Наконец она все-таки столкнула со стола железную тарелку из-под хлеба: ее вихлястая пляска перешла в громовую дрожь и внезапно оборвалась. От железного хлябанья мать приоткрыла бессмысленные глаза и попросила принести таблетку аспирина. Лекарства хранились в старой коробке из-под обуви с одним оторвавшимся бортом, сверху заваленной останками поломанных очков. Сколько девочка ни рылась в целлофановых таблеточных упаковках, иногда стянутых резинками в пачки, иногда разодранных в шелуху – нигде не нашла даже обрывка слова «аспирин». На дне коробки, засыпанном белесой пылью и травяной лекарственной трухой, болталось множество таблеток россыпью: иные пожелтели и стали как костяные, иные мягко мазались на пальцы; между ними попадались лаковые пилюльки, побитые, но шустрые.
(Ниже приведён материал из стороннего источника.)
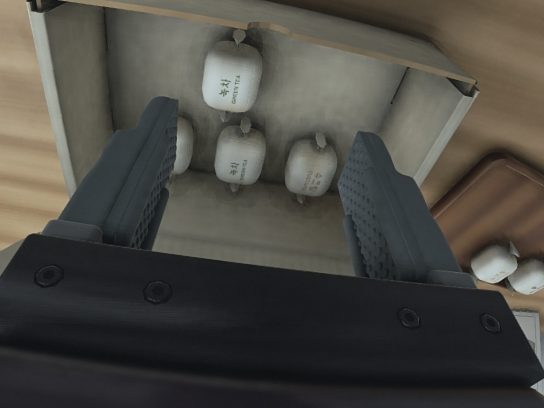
Безымянные, они были так же опасны, как и неизвестные болезни, соответствующие им и представленные ими, подобно тому как изношенное платье бывает представлено сохранившимися пуговицами. Нервно всхлипнув, девочка выбрала между ними одну, поцелее и покрепче. Ей почудилось, что она сумеет обмануть неизбежное будущее, если притворится, будто отыскала нужное лекарство и вылечила мать.
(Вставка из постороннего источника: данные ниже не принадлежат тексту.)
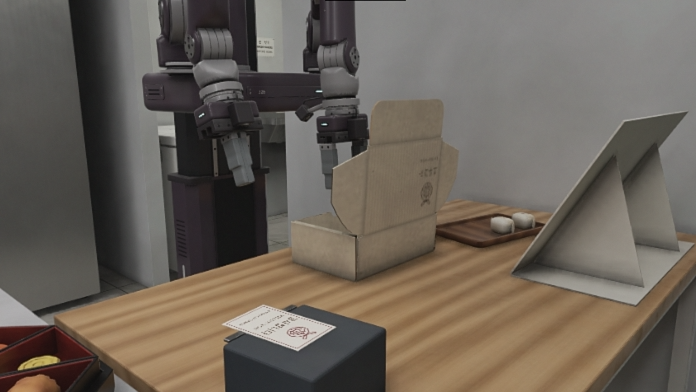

На кухне девочка плюхнула из графина в захлебнувшийся стакан целую бульбу воды, облив себе руку и клеенку со вчерашними крошками! Внезапно ей показалось, что она действительно одна в квартире. Хрипел и жидко проливался в раковину слабенький кран, стучало на пол с толстой трубы, покрытой каплями воды и отверделой масляной краски; мутно и толсто, будто смерзшиеся в лед, зеленели на подоконнике молочные бутылки. Все вокруг сделалось чужое, ничего нельзя было трогать без хозяйки, чье отсутствие ощущалось гораздо сильнее, чем когда она уходила в вечернюю школу или в магазин. В эту минуту девочка впервые догадалась, что со временем должна покинуть этот дом,– и когда через двадцать четыре года, обнаружив и оставив потерявшуюся мать в областной онкологии, Катерина Ивановна, как была в пальто и резиновых сапогах с налипшими листьями, прошла зачем-то на кухню, она сразу узнала свое детское ощущение. На кухне капало, капало – со звоном в раковину, тупо в пол,– казалось, это уличный дождь проникает сквозь верхние этажи и заливает брошенную квартиру. Казалось, равномерный холодный дождь образовался в воздухе из давнего снега и размочил его побитые остатки в мелкие извилистые лужицы; время повернуло вспять. Лежалая осень снова развесилась по деревьям больничного городка, где мама махала Катерине Ивановне из окна своей палаты, и было такое чувство, будто ее четвертый корпус – это поезд, который вот-вот отойдет от перрона, и хотелось, чтобы скорее истекли томительные минуты прощания. Вернувшись в опустелую квартиру, Катерина Ивановна сидела праздно, будто маленькая девочка, пока Маргарита тихонько шуршала в комнате, собирая ее к себе. Дом из целой коробки вдруг превратился во что-то сквозное, в лежащую на улице груду кое-как составленных перекрытий с забытыми вещами внутри, а земля вокруг сделалась твердая и ничего не принимала на переработку, далее вода держалась в лужах будто в глиняной посуде. Катерина Ивановна подумала, что теперь все умершее и испорченное будет оставаться на поверхности и складываться в горы, угловатые и словно бы костлявые,– и тут же вспомнила, что эта мысль уже приходила в детстве, когда она впервые испугалась маминых похорон.